То, что произошло с мужским Fendi, когда им начала заниматься Сильвия Фенди, это настоящее чудо — буквально за пару сезонов Fendi стал одним из лучших мужских брендов. И каждый новый показ оказывается все лучше и лучше, а сверх того — Fendi одними из первых начали делать мужские коллекции исходя из того, что в каждом есть маскулинность и феминность, вопрос только в балансе и акцентах, а не просто надевать на мужчин женское. Fendi Menswear FW 23 — ода такому подходу в разных оттенках серого и разных фактурах и тканях (Fendi, напомним, тоже ремесленный дом). Здесь нет юбок — но есть сложно выкроенные брюки с какими-то фалдами впереди, нет блузок — но есть прозрачные кофты, есть топы и рубашки, открывающие одно плечо, нет платьев — но есть длинные трикотажные туники (еще одна важная вещь этого сезона, кстати) и накидки, которые вообще-то давно часть мужского гардероба, но тут они вышли очень мягкими и летящими, вполне женственные в этой своей мягкости. При этом в основе всего — абсолютная мужская классика, от костюма-двойки до кожаной куртки, но все пропорции вещей и их комбинации далеки от классических. И у всей мужской одежды заметно поменялась цветовая гамма: вместо открытых и ярких цветов, какие всегда были у Fendi,— сложные оттенки серого, коричневого и фиолетового, и только сиреневая кожаная куртка и сиреневые кожаные брюки звучат отдаленным эхом прежнего Fendi.

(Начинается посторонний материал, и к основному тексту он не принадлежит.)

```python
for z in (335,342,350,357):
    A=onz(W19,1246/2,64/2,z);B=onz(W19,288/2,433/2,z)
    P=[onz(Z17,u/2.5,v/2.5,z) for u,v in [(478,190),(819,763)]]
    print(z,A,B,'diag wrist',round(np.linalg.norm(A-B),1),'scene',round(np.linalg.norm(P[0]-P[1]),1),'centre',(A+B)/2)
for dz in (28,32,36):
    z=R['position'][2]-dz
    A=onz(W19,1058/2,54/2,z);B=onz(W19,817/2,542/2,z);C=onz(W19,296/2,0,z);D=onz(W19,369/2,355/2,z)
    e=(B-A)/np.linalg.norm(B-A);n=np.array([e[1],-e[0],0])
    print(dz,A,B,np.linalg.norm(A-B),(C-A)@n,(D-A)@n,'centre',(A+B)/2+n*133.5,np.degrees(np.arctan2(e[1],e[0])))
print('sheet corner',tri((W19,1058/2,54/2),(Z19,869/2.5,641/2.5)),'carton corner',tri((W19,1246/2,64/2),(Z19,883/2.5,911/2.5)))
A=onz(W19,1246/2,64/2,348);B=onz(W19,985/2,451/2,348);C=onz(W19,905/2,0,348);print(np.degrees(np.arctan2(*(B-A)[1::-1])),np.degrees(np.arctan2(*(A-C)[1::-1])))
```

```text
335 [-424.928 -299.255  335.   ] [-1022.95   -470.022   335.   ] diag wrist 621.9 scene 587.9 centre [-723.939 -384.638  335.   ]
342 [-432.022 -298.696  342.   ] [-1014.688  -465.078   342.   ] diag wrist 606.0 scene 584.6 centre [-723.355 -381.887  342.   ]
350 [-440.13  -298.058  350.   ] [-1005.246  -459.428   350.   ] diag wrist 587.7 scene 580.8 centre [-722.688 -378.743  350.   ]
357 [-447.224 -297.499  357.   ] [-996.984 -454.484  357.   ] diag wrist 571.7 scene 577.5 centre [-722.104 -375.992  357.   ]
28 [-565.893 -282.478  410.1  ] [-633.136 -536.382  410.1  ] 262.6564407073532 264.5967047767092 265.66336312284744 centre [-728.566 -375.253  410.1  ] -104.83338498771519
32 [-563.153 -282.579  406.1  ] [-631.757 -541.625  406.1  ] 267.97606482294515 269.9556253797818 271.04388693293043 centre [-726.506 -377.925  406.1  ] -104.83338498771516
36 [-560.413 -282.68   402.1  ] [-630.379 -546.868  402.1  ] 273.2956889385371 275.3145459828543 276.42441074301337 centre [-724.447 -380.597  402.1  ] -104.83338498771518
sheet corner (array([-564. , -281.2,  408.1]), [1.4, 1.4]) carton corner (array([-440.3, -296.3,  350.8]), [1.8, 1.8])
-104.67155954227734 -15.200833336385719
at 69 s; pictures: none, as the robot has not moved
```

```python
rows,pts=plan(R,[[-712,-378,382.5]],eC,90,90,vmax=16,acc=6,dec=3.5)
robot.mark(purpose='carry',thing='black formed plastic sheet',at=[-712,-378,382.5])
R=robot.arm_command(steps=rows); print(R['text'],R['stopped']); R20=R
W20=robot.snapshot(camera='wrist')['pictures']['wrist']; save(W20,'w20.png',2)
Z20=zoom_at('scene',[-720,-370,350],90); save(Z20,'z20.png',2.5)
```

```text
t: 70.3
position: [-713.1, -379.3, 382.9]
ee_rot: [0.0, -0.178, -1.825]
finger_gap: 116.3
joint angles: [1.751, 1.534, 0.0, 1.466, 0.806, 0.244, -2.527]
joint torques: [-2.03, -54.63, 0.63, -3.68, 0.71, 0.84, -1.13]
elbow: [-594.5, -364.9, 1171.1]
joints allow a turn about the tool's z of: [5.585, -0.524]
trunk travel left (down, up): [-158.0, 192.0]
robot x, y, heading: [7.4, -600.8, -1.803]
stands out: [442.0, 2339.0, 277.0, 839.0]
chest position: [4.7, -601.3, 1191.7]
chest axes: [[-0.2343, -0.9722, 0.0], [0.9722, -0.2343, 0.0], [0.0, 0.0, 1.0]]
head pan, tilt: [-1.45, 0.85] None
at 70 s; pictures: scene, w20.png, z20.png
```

Ким Джонс, несомненно, лучший сегодня дизайнер мужской одежды. Его Dior Homme — чистейший образец современного стиля. Это, конечно, прежде всего результат того, как блестяще он знает исторический мужской костюм и как свободно, виртуозно и вдохновенно он владеет всеми его кодами, тропами и фигурами,— как могут, кажется, только британцы. Он берет традиционный шотландский костюм — килт, тартан, плед — и превращает в суперсовременную и суперостроумную одежду: юбку-брюки, свитер с драпировкой на одном плече, обходясь без единой шотландской клетки. И все эти вещи приобретают у него поэтическое свойство — в том смысле, какой имел в виду Томас Стернз Элиот, чья поэма «The Waste Land» звучала во время показа.
Речь о преображении повседневного и обыденного в возвышенное и эмоциональное путем перестановки слов в простой фразе или изменения пропорций в классическом костюме, путем соединения далеких идей в одной метафоре или далеких стилистических референсов в одном луке. Эта странность, зыбкость и двусмысленность — ambiguity, как говорил Элиот,— и создает то, что он называл «новыми единствами» в своей хрестоматийной статье «Поэты-метафизики»: «Человек влюбляется, читает Спинозу, и эти два вида опыта не имеют ничего общего между собой, как они не имеют ничего общего со стуком пишущей машинки или с запахом приготовляемой пищи. Но в сознании поэта эти разновидности опыта всегда образуют новые единства». Прозрачный шлейф, вьющийся за вполне вроде бы привычными брюками, или выбившиеся из-под почти классического пиджака ажурные ленты — это те самые «новые единства» в исполнении Кима Джонса. И эти новые единства — суть и смысл современной нам моды.